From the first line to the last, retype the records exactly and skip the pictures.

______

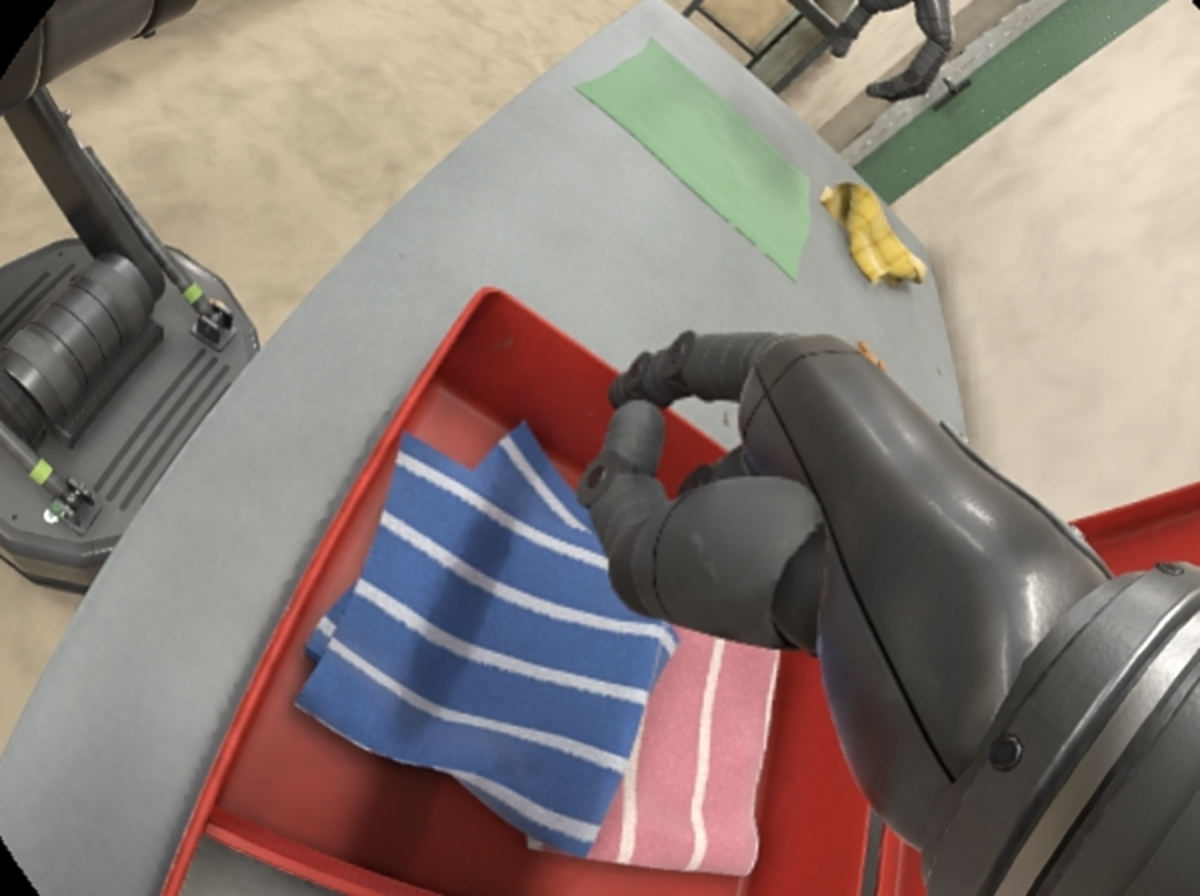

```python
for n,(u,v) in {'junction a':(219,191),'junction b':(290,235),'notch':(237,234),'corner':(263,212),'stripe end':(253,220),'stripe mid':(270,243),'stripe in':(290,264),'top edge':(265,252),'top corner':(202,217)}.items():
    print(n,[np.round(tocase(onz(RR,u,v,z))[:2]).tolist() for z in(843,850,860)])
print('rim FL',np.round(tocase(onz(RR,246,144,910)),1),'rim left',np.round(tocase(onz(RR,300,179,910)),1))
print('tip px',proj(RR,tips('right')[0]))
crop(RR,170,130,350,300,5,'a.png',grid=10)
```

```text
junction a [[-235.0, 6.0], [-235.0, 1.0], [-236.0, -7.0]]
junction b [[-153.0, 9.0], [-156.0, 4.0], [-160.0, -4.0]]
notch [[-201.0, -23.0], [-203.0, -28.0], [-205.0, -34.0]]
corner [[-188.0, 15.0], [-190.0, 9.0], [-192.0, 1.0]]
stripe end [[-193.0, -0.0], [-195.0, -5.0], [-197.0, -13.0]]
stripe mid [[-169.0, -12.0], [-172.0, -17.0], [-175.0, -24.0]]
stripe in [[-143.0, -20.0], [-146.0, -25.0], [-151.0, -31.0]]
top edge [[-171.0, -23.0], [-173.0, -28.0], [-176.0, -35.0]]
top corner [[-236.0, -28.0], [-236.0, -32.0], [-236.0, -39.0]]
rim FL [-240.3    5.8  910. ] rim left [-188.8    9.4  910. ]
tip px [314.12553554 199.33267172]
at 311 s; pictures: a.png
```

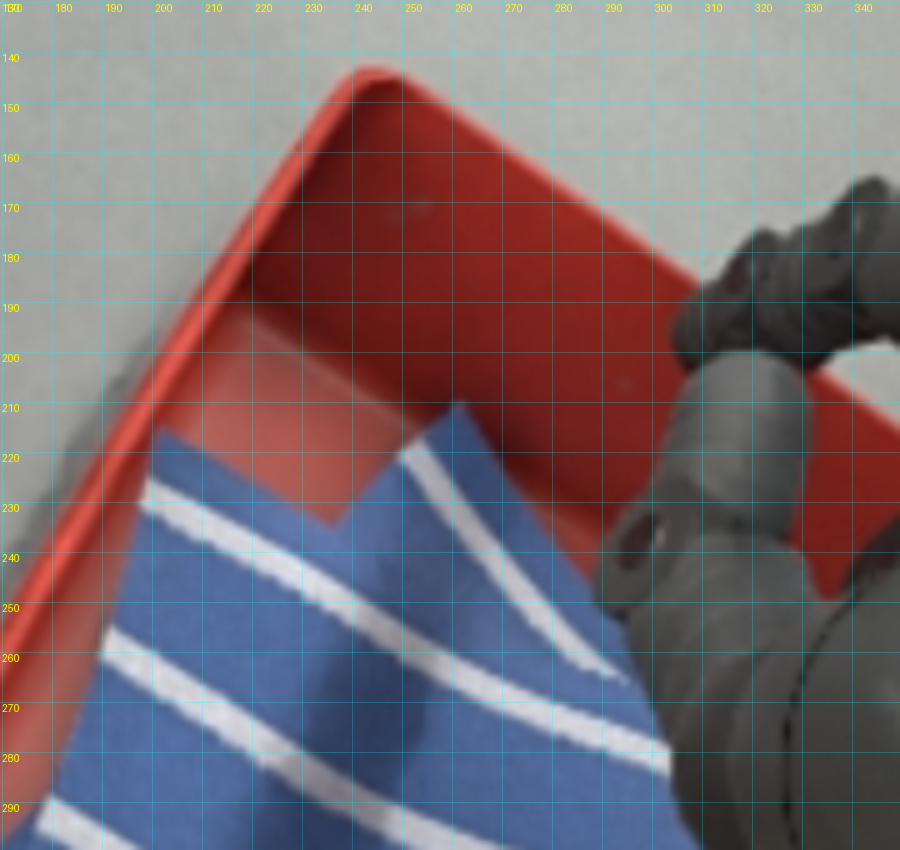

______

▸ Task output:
```python
for n,(u,v) in {'junction a':(219,191),'junction b':(290,235),'notch':(237,234),'corner':(263,212),'stripe end':(253,220),'stripe mid':(270,243),'stripe in':(290,264),'top edge':(265,252),'top corner':(202,217)}.items():
    print(n,[np.round(tocase(onz(RR,u,v,z))[:2]).tolist() for z in(843,850,860)])
print('rim FL',np.round(tocase(onz(RR,246,144,910)),1),'rim left',np.round(tocase(onz(RR,300,179,910)),1))
print('tip px',proj(RR,tips('right')[0]))
crop(RR,170,130,350,300,5,'a.png',grid=10)
```

```text
junction a [[-235.0, 6.0], [-235.0, 1.0], [-236.0, -7.0]]
junction b [[-153.0, 9.0], [-156.0, 4.0], [-160.0, -4.0]]
notch [[-201.0, -23.0], [-203.0, -28.0], [-205.0, -34.0]]
corner [[-188.0, 15.0], [-190.0, 9.0], [-192.0, 1.0]]
stripe end [[-193.0, -0.0], [-195.0, -5.0], [-197.0, -13.0]]
stripe mid [[-169.0, -12.0], [-172.0, -17.0], [-175.0, -24.0]]
stripe in [[-143.0, -20.0], [-146.0, -25.0], [-151.0, -31.0]]
top edge [[-171.0, -23.0], [-173.0, -28.0], [-176.0, -35.0]]
top corner [[-236.0, -28.0], [-236.0, -32.0], [-236.0, -39.0]]
rim FL [-240.3    5.8  910. ] rim left [-188.8    9.4  910. ]
tip px [314.12553554 199.33267172]
at 311 s; pictures: a.png
```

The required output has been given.